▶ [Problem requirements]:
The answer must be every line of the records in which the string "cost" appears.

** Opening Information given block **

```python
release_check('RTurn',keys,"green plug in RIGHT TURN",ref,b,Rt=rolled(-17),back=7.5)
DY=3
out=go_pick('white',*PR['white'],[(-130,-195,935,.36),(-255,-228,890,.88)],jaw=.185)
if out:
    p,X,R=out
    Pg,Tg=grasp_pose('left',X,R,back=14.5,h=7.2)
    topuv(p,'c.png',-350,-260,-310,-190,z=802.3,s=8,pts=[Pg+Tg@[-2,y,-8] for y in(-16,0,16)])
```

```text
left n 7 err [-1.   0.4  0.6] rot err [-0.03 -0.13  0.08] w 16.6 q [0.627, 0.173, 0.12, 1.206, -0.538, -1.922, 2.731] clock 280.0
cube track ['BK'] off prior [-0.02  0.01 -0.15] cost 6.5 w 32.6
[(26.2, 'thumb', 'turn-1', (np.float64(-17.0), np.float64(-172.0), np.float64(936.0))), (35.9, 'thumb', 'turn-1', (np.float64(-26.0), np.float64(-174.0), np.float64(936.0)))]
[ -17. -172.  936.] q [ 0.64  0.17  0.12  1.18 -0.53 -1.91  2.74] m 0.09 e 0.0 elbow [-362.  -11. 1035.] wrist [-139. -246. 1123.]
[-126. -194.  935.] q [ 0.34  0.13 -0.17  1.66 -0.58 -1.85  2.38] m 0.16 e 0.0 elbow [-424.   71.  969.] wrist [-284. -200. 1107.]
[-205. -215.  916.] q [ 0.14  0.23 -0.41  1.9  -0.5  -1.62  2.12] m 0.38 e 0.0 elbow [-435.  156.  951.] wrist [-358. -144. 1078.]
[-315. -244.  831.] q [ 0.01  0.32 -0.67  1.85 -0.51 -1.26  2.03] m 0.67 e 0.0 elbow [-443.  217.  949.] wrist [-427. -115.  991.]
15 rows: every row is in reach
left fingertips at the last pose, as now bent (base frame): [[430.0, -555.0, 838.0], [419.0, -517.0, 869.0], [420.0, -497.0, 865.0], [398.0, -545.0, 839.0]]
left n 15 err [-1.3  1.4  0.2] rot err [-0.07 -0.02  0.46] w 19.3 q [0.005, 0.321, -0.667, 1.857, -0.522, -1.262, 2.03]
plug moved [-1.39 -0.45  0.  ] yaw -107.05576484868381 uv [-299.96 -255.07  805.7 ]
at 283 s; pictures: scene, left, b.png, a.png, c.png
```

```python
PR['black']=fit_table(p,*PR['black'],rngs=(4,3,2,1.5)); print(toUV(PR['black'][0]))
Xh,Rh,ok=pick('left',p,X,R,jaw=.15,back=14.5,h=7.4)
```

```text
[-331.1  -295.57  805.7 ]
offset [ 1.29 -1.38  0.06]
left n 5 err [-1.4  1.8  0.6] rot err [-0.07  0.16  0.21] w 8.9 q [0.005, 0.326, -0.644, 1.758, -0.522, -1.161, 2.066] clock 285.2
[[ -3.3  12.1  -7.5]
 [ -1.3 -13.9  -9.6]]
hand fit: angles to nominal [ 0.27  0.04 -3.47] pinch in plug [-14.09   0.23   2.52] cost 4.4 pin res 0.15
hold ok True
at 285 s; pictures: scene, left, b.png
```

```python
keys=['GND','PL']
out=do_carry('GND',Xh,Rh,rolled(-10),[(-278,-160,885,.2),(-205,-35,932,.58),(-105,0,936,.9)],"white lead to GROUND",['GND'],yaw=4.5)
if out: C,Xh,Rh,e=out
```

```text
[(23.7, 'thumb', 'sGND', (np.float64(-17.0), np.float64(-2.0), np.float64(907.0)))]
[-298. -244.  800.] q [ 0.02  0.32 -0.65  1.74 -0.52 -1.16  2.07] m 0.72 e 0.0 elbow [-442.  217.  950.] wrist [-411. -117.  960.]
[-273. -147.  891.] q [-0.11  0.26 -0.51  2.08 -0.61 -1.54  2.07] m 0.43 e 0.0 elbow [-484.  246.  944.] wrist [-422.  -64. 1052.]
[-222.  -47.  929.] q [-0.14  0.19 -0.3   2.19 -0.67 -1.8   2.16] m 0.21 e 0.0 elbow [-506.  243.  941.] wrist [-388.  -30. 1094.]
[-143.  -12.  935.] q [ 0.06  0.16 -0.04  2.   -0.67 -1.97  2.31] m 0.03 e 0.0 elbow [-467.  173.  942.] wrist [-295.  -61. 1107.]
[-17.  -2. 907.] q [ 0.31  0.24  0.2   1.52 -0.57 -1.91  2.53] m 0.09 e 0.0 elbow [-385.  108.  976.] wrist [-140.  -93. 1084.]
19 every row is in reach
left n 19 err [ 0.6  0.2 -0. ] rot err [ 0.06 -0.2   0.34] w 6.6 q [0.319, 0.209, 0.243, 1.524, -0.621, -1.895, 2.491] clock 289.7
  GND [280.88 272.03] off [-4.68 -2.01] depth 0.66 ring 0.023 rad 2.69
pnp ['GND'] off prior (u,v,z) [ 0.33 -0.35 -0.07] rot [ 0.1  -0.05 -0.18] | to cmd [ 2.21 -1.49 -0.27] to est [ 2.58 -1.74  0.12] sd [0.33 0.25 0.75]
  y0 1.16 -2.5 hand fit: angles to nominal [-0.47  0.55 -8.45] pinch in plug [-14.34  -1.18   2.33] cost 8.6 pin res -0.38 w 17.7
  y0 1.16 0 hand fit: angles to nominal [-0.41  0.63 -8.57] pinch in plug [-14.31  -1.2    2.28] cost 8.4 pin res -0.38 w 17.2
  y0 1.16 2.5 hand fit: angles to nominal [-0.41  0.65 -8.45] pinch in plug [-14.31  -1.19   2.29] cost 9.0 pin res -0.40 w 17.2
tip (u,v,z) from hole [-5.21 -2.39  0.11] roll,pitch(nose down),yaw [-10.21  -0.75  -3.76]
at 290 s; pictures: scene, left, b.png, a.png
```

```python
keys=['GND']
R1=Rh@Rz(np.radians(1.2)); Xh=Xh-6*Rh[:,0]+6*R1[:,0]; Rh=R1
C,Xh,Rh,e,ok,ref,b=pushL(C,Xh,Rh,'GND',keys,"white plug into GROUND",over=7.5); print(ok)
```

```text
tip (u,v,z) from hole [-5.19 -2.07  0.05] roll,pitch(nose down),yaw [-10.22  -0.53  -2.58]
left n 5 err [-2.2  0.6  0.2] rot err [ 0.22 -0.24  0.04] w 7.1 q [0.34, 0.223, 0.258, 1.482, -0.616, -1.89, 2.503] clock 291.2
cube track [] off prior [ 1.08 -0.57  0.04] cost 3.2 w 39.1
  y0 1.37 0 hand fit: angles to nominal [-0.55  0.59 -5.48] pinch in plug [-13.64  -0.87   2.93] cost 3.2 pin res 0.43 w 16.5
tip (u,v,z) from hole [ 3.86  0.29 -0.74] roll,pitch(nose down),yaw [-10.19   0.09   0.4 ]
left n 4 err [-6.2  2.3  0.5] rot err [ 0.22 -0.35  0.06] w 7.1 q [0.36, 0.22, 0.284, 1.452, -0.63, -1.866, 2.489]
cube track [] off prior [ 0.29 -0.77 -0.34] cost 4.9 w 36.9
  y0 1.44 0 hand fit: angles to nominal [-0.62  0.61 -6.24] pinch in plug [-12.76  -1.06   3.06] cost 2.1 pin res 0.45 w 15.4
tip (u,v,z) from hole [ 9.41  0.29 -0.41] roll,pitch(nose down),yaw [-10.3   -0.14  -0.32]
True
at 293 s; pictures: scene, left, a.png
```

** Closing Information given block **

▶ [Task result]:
cube track ['BK'] off prior [-0.02  0.01 -0.15] cost 6.5 w 32.6
hand fit: angles to nominal [ 0.27  0.04 -3.47] pinch in plug [-14.09   0.23   2.52] cost 4.4 pin res 0.15
  y0 1.16 -2.5 hand fit: angles to nominal [-0.47  0.55 -8.45] pinch in plug [-14.34  -1.18   2.33] cost 8.6 pin res -0.38 w 17.7
  y0 1.16 0 hand fit: angles to nominal [-0.41  0.63 -8.57] pinch in plug [-14.31  -1.2    2.28] cost 8.4 pin res -0.38 w 17.2
  y0 1.16 2.5 hand fit: angles to nominal [-0.41  0.65 -8.45] pinch in plug [-14.31  -1.19   2.29] cost 9.0 pin res -0.40 w 17.2
cube track [] off prior [ 1.08 -0.57  0.04] cost 3.2 w 39.1
  y0 1.37 0 hand fit: angles to nominal [-0.55  0.59 -5.48] pinch in plug [-13.64  -0.87   2.93] cost 3.2 pin res 0.43 w 16.5
cube track [] off prior [ 0.29 -0.77 -0.34] cost 4.9 w 36.9
  y0 1.44 0 hand fit: angles to nominal [-0.62  0.61 -6.24] pinch in plug [-12.76  -1.06   3.06] cost 2.1 pin res 0.45 w 15.4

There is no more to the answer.